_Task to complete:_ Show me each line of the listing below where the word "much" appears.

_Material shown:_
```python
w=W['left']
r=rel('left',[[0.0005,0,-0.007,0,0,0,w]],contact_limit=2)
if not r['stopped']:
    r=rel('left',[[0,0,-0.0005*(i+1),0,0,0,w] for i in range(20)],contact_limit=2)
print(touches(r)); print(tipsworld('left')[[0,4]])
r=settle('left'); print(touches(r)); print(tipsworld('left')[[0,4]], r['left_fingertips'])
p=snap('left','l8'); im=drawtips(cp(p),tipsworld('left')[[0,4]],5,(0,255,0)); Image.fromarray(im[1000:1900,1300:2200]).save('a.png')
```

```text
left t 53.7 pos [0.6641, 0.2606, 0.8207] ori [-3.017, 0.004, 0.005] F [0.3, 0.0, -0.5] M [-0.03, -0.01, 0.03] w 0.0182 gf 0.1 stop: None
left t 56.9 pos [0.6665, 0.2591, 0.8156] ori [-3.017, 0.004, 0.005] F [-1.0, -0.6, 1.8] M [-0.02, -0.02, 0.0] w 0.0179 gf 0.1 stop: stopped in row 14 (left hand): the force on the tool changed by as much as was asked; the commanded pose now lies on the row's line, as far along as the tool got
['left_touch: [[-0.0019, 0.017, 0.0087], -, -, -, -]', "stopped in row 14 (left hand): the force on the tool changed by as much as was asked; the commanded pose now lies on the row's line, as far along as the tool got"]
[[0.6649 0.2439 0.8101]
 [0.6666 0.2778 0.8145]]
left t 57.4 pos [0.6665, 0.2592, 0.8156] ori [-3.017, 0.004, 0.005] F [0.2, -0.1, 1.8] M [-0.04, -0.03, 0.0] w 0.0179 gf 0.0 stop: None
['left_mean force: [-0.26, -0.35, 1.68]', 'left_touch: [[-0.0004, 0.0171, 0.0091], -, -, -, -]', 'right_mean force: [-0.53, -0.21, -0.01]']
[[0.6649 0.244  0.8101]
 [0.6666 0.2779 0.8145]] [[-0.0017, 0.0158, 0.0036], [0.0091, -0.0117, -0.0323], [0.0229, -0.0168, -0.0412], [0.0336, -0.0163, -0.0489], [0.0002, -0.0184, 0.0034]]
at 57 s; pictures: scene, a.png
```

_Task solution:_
left t 56.9 pos [0.6665, 0.2591, 0.8156] ori [-3.017, 0.004, 0.005] F [-1.0, -0.6, 1.8] M [-0.02, -0.02, 0.0] w 0.0179 gf 0.1 stop: stopped in row 14 (left hand): the force on the tool changed by as much as was asked; the commanded pose now lies on the row's line, as far along as the tool got
['left_touch: [[-0.0019, 0.017, 0.0087], -, -, -, -]', "stopped in row 14 (left hand): the force on the tool changed by as much as was asked; the commanded pose now lies on the row's line, as far along as the tool got"]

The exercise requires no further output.